Send work/advance requests quickly
- Automatically calculate work norms
- Plan your budget clearly
- Easily request advances
Simplify the process of collecting invoices – creating expenses
- Reduce invoice receipt and verification time – initiate expenses in just 2 taps
- Proactive mass expense reporting helps streamline processes
- Automatically navigate the browsing flow according to established units, regulations, and decentralization
Approve documents conveniently and transparently
- Approve anytime, anywhere cross-platform
- Approval reminders to keep work from getting delayed
- Understand clearly the status of compliance with regulations and budget before making decisions
- Record approval/rejection history with valid reasons
Control costs strictly according to policies and budget
- Complete and valid invoices and documents
- Prepare budgets by department, project and spending category
- Warning when costs and payment requests do not/do exceed the budget
- Display quick reports with detailed, up-to-date information on planned and actual expenditures
- Dashboard for intuitive, multi-dimensional cost management in real time across multiple platforms
Advantages of Bizzi Expense – Optimal cost management solution for businesses
- Easy to use: Bizzi Expense is designed with an intuitive and user-friendly interface, making it easy to record, track and manage expenses.

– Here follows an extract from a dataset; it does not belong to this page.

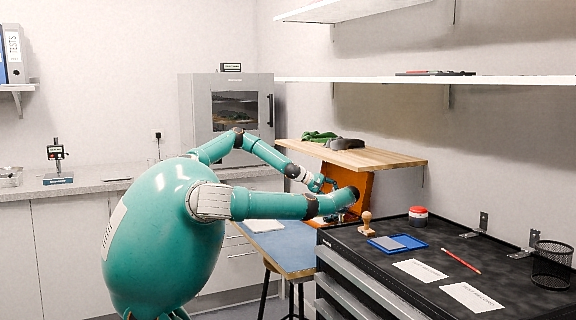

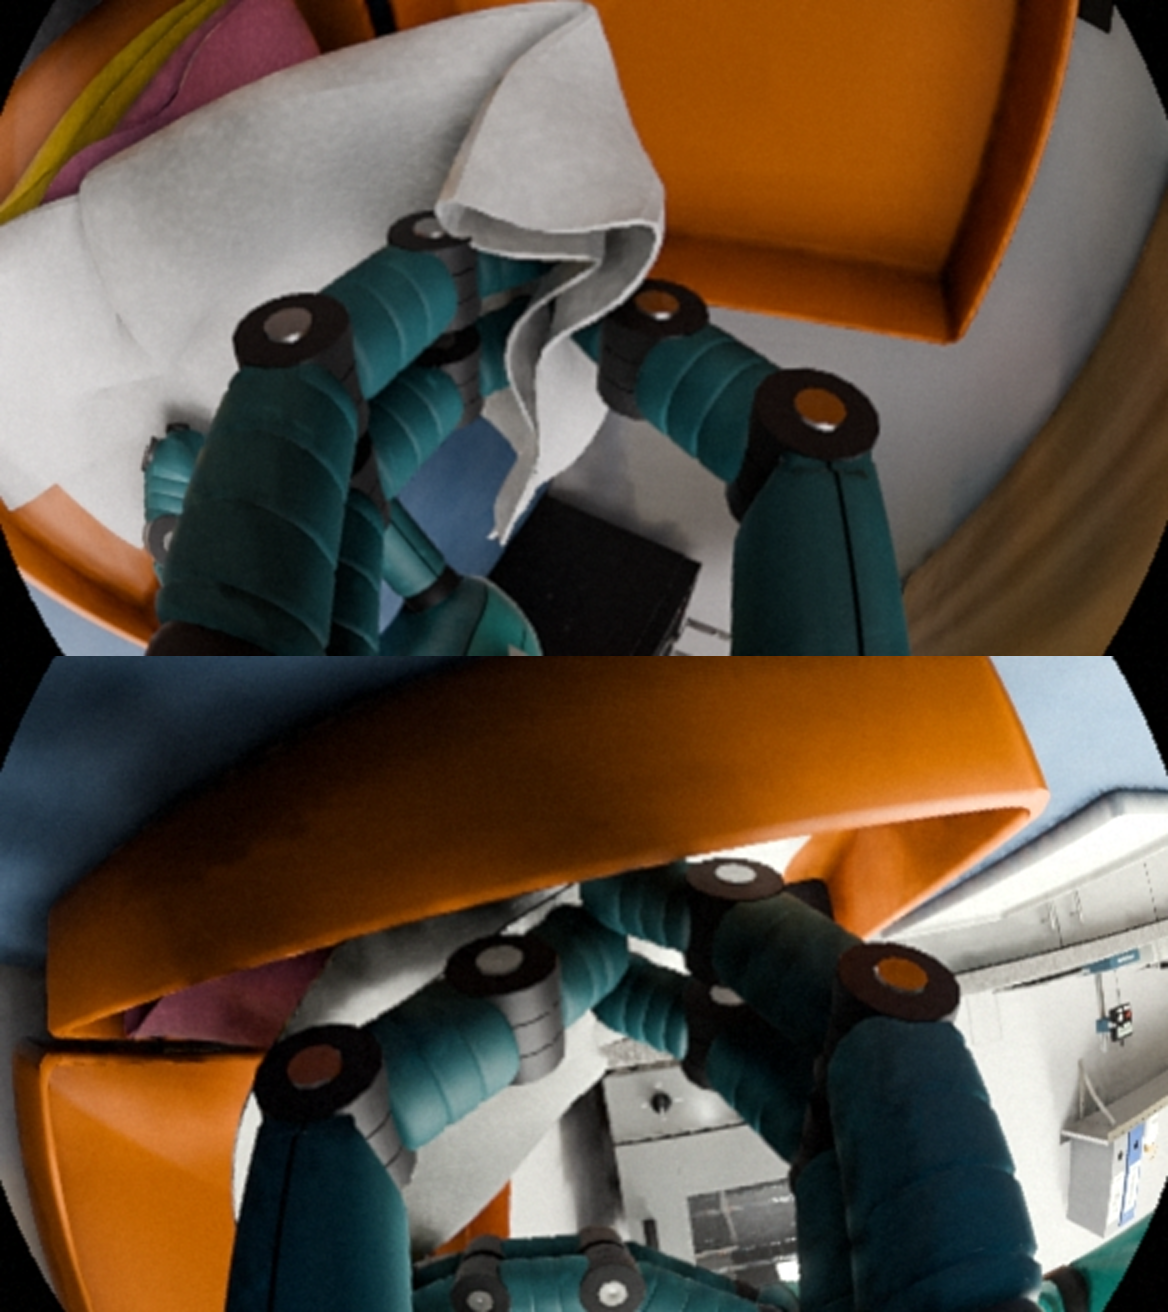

- Powerful Features: Bizzi Expense provides full features for expense management, from recording invoices, classifying expenses to creating and approving expenses online.
- Cost savings: Compared to other solutions, Bizzi Expense has a reasonable price, suitable for many types of businesses, especially small and medium enterprises.
- Good support: Bizzi Expense has a friendly and enthusiastic customer support team, always ready to answer any questions you may have.
The above article provides detailed information about what variable costs are and how to calculate variable costs accurately. When managing variable costs effectively and optimally, businesses can reduce product costs, optimize cash flow, and avoid unnecessary costs. This creates a basis for increasing profits, improving competitiveness, and flexibly adjusting production according to the market.
In the era of rapid technological development, understanding what variable costs are and applying tools to management will contribute to increasing efficiency and optimizing resources for businesses. With Bizzi Expense - Comprehensive business cost management, all business operations - revenue and expenditure will be digitized and automated intelligently.
Contact Bizzi now to experience specialized solutions specifically for your business!